Sochi has 40,000 police officers for Olympics; US joins search for suicide bombers

Police officers on horseback Monday patrol the border of the Black Sea prior to 2014 Sochi Winter Olympic Games.
Kevin Liles | USA Today Sports
Police officers on horseback Monday patrol the border of the Black Sea prior to 2014 Sochi Winter Olympic Games.
Posted Jan. 20, 2014, at 5:37 p.m.

MOSCOW — A day after U.S. Sen. Angus King, I-Maine, said he didn’t believe it would be safe enough for him or his relatives to attend the Sochi Games, Russian President Vladimir Putin said 40,000 police and special services officers have been deployed in the Black Sea resort to ensure security ahead of the Winter Olympics’ opening ceremony on Feb. 7.

“I would not go. And I don’t think I would send my family,” Sen. King told CNN.

Putin said the government introduced a “special regime” to limit the movement of people and goods in the region on Jan 7. Russia is spending at least $48 billion to stage the Games, more than any previous host nation.

“I hope that it will be arranged so that it will not be evident and, as I have already said, will not depress the participants in the Olympic Games.”

Security has been stepped up across Russia since two suicide bombings killed more than 30 people on Dec. 29 and Dec. 30 in the southern city of Volgograd, about 400 miles from Sochi.

FoxNews.com reported Monday that U.S. counterterrorism operatives are helping Russian security forces search for four suspected women terrorists, including a “white widow” — the wife of a dead terrorist — who could already be inside the Sochi security zone.

Ruzanna Ibragimova, the 22-year-old widow of a jihadist killed by Russian security forces, is believed to have traveled from Dagestan to Sochi, according to a Russian security bulletin obtained by FoxNews.com.

Sochi lies to the west of the Caucasus mountains, which stretch about 1,200 kilometers across Chechnya to Dagestan on the Caspian Sea, one of Russia’s most economically distressed regions. Russian forces have been responding to almost daily attacks in the Caucasus by Muslim extremists since the two separatist wars that followed the collapse of the Soviet Union.

Two men said by Islamist militants to have carried out suicide attacks in south Russia appeared in a video donning explosive belts and warning Putin to expect a “present” at the Sochi Games from fighters following after them.

The video was posted by a group identifying itself as Vilayat Dagestan and appeared on a website often used by militants from Russia’s northern Caucasus region where Moscow has been battling insurgency for over a decade.
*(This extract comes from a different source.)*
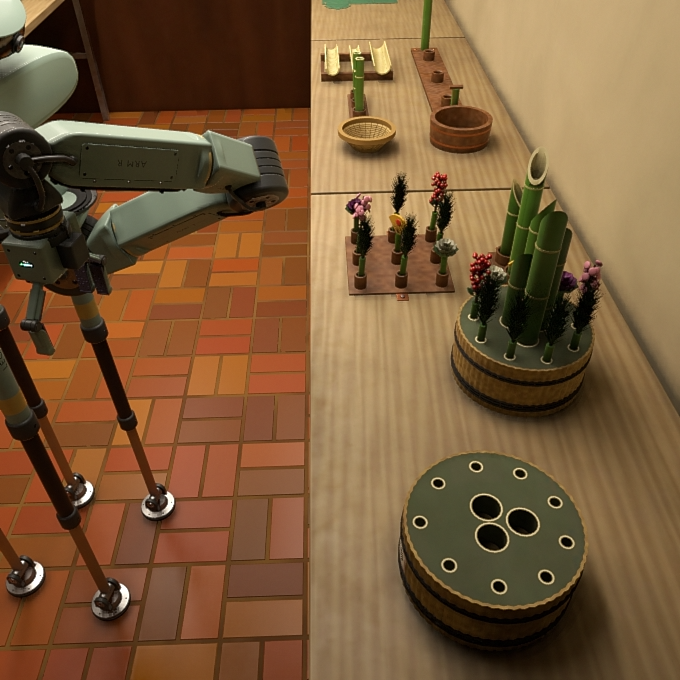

It could not be independently corroborated.

The video said the two men, named only as Suleiman and Abdulrakhman and posing also with assault rifles in front of a banner with Arabic writing, were the suicide bombers who attacked the city of Volgograd last month killing at least 34.

One, who is bearded, reads a statement in Russian to the wailing of a song in Arabic. The video shows them having what appear to be explosive devices attached to them and one pushing a button that nestles in his hand and appears to be a trigger.

“We have prepared a … present for you, for you (President Putin) and all those tourists who will come over,” their statement says.

“If you hold the Olympics you will receive a present from us. It will be for all the Muslim blood that is shed every day around the world, be it in Afghanistan, Somalia, Syria, all around the world. This will be our revenge.”

Russia will do “whatever it takes” to prevent a terrorist attack at the Olympics, Putin said in an interview on ABC’s “This Week” program.

“We have adequate means available to us” including the Russian intelligence service and the military, he said. “If necessary, all those tools will be activated.”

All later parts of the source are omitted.